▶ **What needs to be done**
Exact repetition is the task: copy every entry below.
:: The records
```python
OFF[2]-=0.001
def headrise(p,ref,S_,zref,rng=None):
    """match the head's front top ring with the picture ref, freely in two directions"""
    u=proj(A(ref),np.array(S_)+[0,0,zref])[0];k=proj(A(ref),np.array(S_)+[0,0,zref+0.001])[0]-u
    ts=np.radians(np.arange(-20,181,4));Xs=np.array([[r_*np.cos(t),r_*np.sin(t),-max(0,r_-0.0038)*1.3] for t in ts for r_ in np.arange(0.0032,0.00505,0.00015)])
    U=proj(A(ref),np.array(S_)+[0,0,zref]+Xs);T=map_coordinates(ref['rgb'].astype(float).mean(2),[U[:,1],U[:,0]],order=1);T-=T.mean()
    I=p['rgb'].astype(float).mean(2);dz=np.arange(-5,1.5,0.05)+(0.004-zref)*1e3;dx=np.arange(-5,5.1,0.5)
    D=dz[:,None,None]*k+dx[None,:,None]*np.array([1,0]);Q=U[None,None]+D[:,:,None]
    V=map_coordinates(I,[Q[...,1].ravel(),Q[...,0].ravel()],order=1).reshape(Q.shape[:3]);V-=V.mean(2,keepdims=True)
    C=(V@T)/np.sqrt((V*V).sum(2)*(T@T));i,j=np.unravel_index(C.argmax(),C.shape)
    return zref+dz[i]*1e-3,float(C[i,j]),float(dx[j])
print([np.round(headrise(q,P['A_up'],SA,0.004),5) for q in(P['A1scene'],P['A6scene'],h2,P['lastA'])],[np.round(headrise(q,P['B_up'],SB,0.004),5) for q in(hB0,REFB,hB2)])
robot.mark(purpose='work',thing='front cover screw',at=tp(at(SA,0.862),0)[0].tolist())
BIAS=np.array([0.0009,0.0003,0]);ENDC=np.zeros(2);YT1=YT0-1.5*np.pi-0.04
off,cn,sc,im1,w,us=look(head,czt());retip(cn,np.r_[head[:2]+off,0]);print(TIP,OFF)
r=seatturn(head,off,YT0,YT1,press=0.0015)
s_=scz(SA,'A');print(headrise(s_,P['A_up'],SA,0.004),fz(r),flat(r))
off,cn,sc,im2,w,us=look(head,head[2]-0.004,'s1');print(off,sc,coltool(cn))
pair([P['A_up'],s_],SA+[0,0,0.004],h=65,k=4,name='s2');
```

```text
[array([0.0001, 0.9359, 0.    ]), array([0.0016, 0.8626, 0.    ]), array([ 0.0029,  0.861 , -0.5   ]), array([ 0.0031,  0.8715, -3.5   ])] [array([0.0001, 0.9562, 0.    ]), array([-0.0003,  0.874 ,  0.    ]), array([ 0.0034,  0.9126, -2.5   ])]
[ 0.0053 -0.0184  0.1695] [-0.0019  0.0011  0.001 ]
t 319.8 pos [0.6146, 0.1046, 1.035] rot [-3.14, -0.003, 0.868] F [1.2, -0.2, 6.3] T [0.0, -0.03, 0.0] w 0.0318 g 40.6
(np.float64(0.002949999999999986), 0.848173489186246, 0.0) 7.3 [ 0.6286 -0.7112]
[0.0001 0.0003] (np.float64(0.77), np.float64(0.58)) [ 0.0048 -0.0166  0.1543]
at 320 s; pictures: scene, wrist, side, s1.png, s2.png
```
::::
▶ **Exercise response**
```python
OFF[2]-=0.001
def headrise(p,ref,S_,zref,rng=None):
    """match the head's front top ring with the picture ref, freely in two directions"""
    u=proj(A(ref),np.array(S_)+[0,0,zref])[0];k=proj(A(ref),np.array(S_)+[0,0,zref+0.001])[0]-u
    ts=np.radians(np.arange(-20,181,4));Xs=np.array([[r_*np.cos(t),r_*np.sin(t),-max(0,r_-0.0038)*1.3] for t in ts for r_ in np.arange(0.0032,0.00505,0.00015)])
    U=proj(A(ref),np.array(S_)+[0,0,zref]+Xs);T=map_coordinates(ref['rgb'].astype(float).mean(2),[U[:,1],U[:,0]],order=1);T-=T.mean()
    I=p['rgb'].astype(float).mean(2);dz=np.arange(-5,1.5,0.05)+(0.004-zref)*1e3;dx=np.arange(-5,5.1,0.5)
    D=dz[:,None,None]*k+dx[None,:,None]*np.array([1,0]);Q=U[None,None]+D[:,:,None]
    V=map_coordinates(I,[Q[...,1].ravel(),Q[...,0].ravel()],order=1).reshape(Q.shape[:3]);V-=V.mean(2,keepdims=True)
    C=(V@T)/np.sqrt((V*V).sum(2)*(T@T));i,j=np.unravel_index(C.argmax(),C.shape)
    return zref+dz[i]*1e-3,float(C[i,j]),float(dx[j])
print([np.round(headrise(q,P['A_up'],SA,0.004),5) for q in(P['A1scene'],P['A6scene'],h2,P['lastA'])],[np.round(headrise(q,P['B_up'],SB,0.004),5) for q in(hB0,REFB,hB2)])
robot.mark(purpose='work',thing='front cover screw',at=tp(at(SA,0.862),0)[0].tolist())
BIAS=np.array([0.0009,0.0003,0]);ENDC=np.zeros(2);YT1=YT0-1.5*np.pi-0.04
off,cn,sc,im1,w,us=look(head,czt());retip(cn,np.r_[head[:2]+off,0]);print(TIP,OFF)
r=seatturn(head,off,YT0,YT1,press=0.0015)
s_=scz(SA,'A');print(headrise(s_,P['A_up'],SA,0.004),fz(r),flat(r))
off,cn,sc,im2,w,us=look(head,head[2]-0.004,'s1');print(off,sc,coltool(cn))
pair([P['A_up'],s_],SA+[0,0,0.004],h=65,k=4,name='s2');
```

```text
[array([0.0001, 0.9359, 0.    ]), array([0.0016, 0.8626, 0.    ]), array([ 0.0029,  0.861 , -0.5   ]), array([ 0.0031,  0.8715, -3.5   ])] [array([0.0001, 0.9562, 0.    ]), array([-0.0003,  0.874 ,  0.    ]), array([ 0.0034,  0.9126, -2.5   ])]
[ 0.0053 -0.0184  0.1695] [-0.0019  0.0011  0.001 ]
t 319.8 pos [0.6146, 0.1046, 1.035] rot [-3.14, -0.003, 0.868] F [1.2, -0.2, 6.3] T [0.0, -0.03, 0.0] w 0.0318 g 40.6
(np.float64(0.002949999999999986), 0.848173489186246, 0.0) 7.3 [ 0.6286 -0.7112]
[0.0001 0.0003] (np.float64(0.77), np.float64(0.58)) [ 0.0048 -0.0166  0.1543]
at 320 s; pictures: scene, wrist, side, s1.png, s2.png
```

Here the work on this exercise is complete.